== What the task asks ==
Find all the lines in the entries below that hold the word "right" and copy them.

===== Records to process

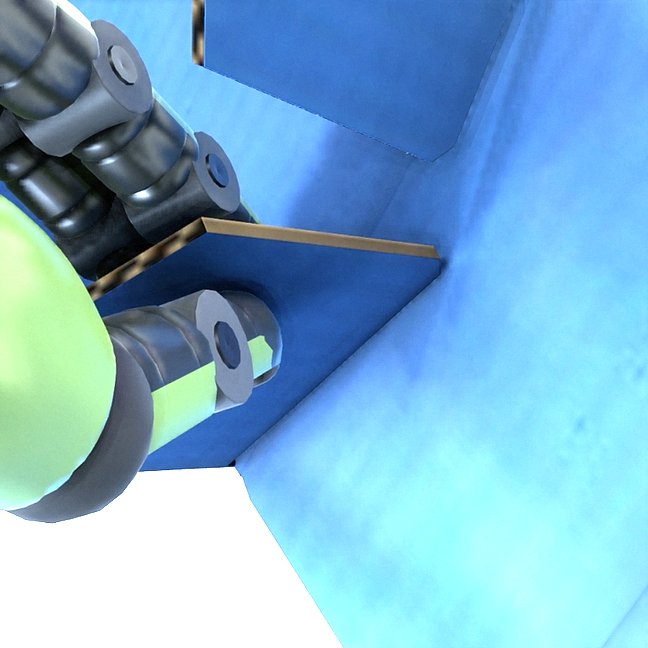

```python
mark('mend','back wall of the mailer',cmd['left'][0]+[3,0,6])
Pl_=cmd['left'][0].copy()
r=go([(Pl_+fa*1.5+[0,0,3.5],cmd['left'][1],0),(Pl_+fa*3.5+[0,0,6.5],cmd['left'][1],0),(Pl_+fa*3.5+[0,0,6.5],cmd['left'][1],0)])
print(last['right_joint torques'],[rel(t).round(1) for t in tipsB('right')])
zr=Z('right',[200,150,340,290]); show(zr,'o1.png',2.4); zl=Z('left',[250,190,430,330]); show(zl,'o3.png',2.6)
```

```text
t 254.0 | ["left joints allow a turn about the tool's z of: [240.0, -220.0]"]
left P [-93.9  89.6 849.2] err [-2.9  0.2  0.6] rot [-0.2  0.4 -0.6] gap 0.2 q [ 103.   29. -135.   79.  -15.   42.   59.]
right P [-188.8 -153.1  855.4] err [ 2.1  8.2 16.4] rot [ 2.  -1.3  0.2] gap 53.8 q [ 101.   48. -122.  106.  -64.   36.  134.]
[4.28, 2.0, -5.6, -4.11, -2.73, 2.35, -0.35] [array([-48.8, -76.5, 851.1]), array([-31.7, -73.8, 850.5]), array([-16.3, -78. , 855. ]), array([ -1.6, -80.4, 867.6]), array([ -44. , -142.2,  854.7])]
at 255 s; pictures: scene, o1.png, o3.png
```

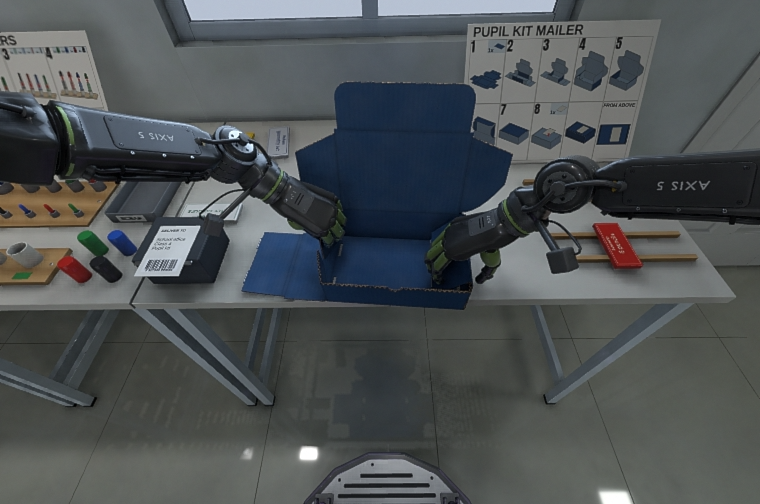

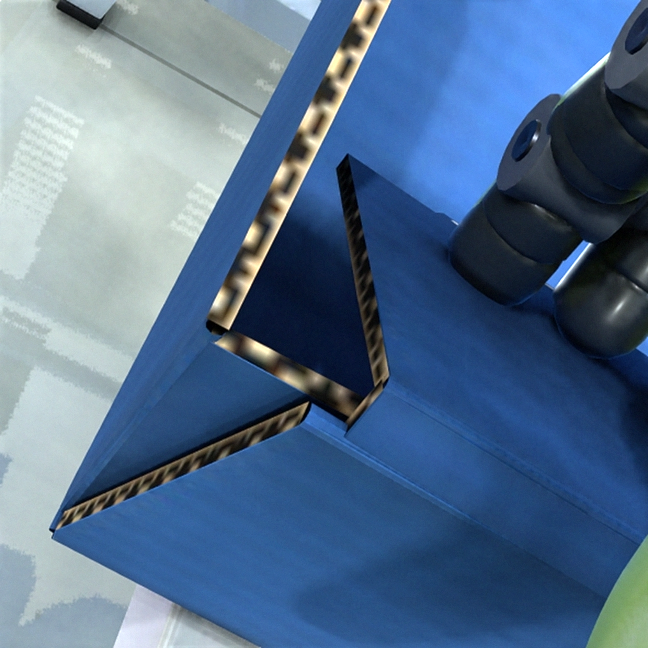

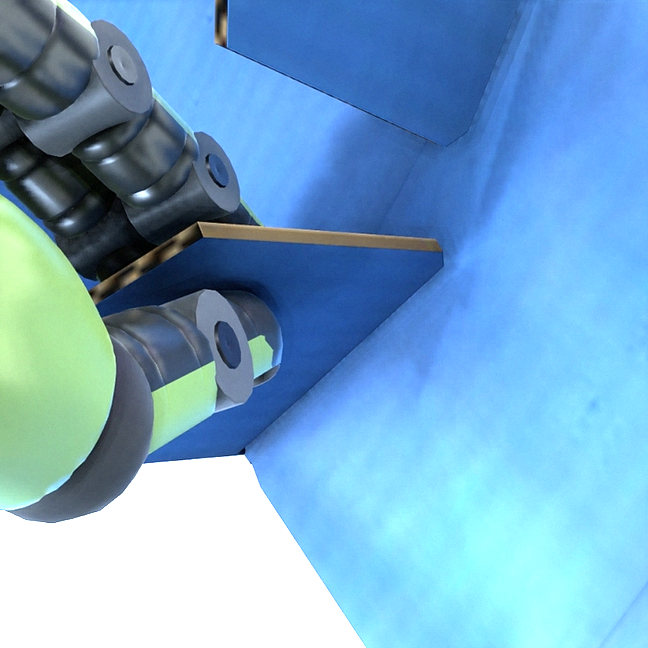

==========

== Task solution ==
print(last['right_joint torques'],[rel(t).round(1) for t in tipsB('right')])
zr=Z('right',[200,150,340,290]); show(zr,'o1.png',2.4); zl=Z('left',[250,190,430,330]); show(zl,'o3.png',2.6)
right P [-188.8 -153.1  855.4] err [ 2.1  8.2 16.4] rot [ 2.  -1.3  0.2] gap 53.8 q [ 101.   48. -122.  106.  -64.   36.  134.]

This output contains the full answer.